33. The method according to any one of claims 1 to 32, wherein the machine learning model is configured to process model inputs and generate predicted labels for the model inputs.

34. The method according to claim 33, wherein the predicted label of the model input includes a numerical value.

35. The method according to claim 33 or claim 34, wherein the model input corresponds to a molecule, and the predicted label of the model input defines the predicted characteristics of the molecule.

36. The method according to claim 35, wherein the model input includes data defining a graph representing the three-dimensional geometric structure of the molecule.

37. The method according to claim 35 or claim 36, wherein the predicted characteristics of the molecule characterize the absorption of the molecule, or the distribution of the molecule, or the metabolism of the molecule, or the excretion of the molecule, or the toxicity of the molecule.

38. Outputting the aforementioned trained machine learning model is Selecting one or more molecules using the aforementioned machine learning model, The method according to any one of claims 35 to 37, comprising physically synthesizing one or more of the aforementioned molecules.

39. The method according to claim 33 or claim 34, wherein the model input corresponds to a sequence of messenger ribonucleic acid (mRNA) nucleotides, and the predicted label for the model input characterizes the protein produced from the sequence of mRNA nucleotides.

40. The method according to claim 39, wherein the predicted label for the model input characterizes the stability of the protein generated from the mRNA nucleotide sequence.

41. The method according to claim 39 or 40, wherein the predicted label for the model input characterizes the efficiency of translation of the sequence of mRNA nucleotides for generating the protein.

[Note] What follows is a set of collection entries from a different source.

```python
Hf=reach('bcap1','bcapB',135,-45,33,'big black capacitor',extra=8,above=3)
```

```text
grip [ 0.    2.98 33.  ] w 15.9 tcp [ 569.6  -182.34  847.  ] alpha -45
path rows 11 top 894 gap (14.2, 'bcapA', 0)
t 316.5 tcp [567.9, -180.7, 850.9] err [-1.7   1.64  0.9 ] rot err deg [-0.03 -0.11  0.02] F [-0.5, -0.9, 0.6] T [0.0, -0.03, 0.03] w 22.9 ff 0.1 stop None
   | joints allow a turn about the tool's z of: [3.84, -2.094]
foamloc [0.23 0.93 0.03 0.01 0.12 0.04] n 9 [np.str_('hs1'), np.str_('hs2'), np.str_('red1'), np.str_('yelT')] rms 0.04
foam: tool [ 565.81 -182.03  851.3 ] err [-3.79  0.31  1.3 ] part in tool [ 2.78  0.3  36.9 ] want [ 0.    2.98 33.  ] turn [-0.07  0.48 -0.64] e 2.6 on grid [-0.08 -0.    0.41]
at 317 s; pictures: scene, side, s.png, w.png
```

42. Outputting the aforementioned trained machine learning model is Using the aforementioned machine learning model, select one or more mRNA nucleotide sequences, The method according to any one of claims 39 to 41, comprising physically synthesizing one or more sequences of the mRNA nucleotides.

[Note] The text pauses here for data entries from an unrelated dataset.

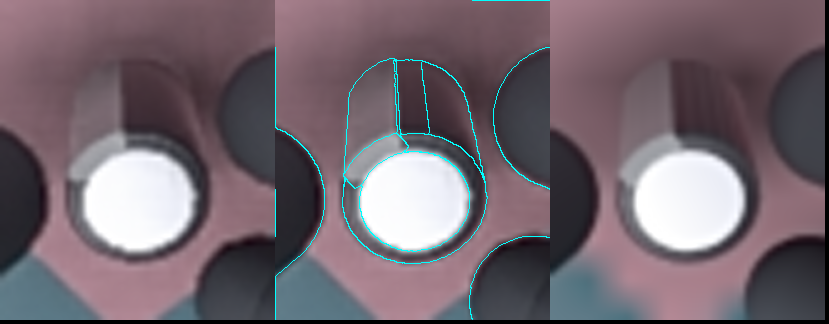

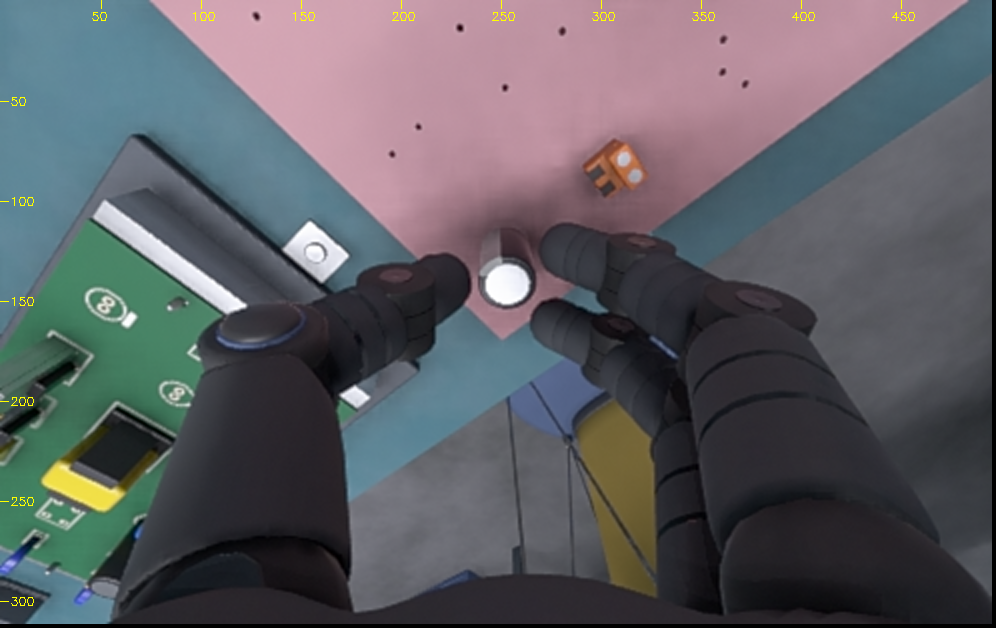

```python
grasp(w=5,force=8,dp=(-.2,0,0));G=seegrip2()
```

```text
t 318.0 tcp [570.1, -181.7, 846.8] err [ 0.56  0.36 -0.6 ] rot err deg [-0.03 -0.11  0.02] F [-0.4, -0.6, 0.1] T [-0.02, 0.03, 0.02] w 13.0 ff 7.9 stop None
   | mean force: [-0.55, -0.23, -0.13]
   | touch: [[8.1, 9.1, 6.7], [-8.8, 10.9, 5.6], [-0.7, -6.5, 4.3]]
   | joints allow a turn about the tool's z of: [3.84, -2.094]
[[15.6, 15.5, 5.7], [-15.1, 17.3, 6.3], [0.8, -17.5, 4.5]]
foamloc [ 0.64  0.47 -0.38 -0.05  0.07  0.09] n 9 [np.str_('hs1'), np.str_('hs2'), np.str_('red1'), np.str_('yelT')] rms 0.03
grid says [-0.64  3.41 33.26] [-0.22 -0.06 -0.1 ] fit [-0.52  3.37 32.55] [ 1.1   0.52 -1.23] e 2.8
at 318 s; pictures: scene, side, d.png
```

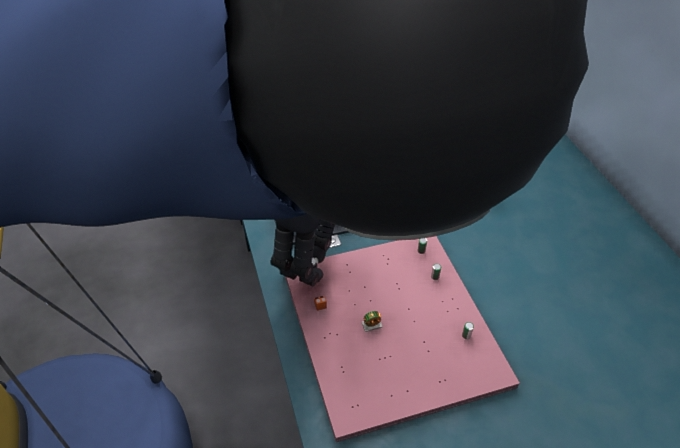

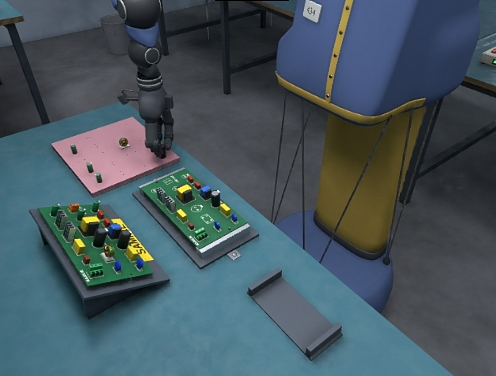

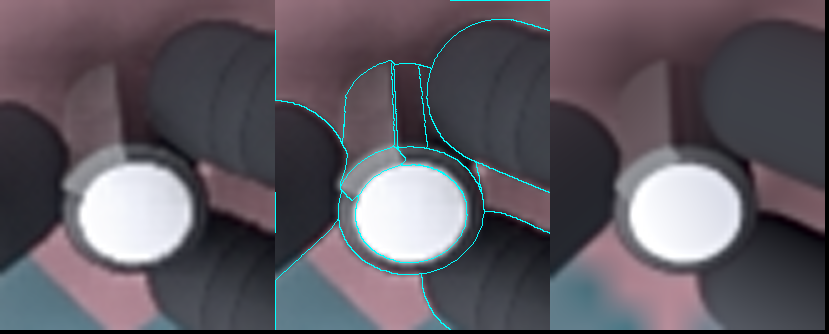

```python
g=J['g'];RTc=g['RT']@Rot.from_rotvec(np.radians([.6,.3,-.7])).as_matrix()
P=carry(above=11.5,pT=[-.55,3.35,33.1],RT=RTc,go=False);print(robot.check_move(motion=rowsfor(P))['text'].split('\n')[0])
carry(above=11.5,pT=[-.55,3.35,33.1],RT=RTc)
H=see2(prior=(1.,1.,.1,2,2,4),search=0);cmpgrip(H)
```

43. The method according to claim 33 or claim 34, wherein the model input corresponds to lipid nanoparticles, and the predicted label of the model input characterizes the performance of the lipid nanoparticles in drug delivery to a target.

44. Outputting the aforementioned trained machine learning model is Selecting one or more lipid nanoparticles using the aforementioned machine learning model, The method according to claim 43, comprising physically synthesizing one or more lipid nanoparticles.

45. The method according to claim 33 or 34, wherein the model input corresponds to the amino acid sequence of a monomer of a capsid protein, and the predicted label for the model input characterizes the predictive quality of the capsid protein.

46. The method according to claim 45, wherein the predicted quality of the capsid protein is characterized by the manufacturability of the capsid protein, or its ability to evade neutralization of viruses containing the capsid protein, or the immunoreactivity of the capsid protein, or its ability to penetrate target tissues of viruses containing the capsid protein, or its ability to fill, or its ability to be incorporated into the host genome.

47. Outputting the aforementioned trained machine learning model is Selecting one or more amino acid sequences of a capsid protein monomer, The method according to claim 45 or claim 46, comprising physically synthesizing the one or more amino acid sequences of a capsid protein monomer.

48. It is a system, One or more computers, A system comprising one or more storage devices communicably coupled to one or more computers, wherein the one or more storage devices, when executed by the one or more computers, store instructions causing the one or more computers to perform the operation of each of the methods described in any one of claims 1 to 46.

49. One or more non-temporary computer storage media, which, when executed by one or more computers, store instructions causing one or more computers to perform the operation of each of the methods described in any one of claims 1 to 46.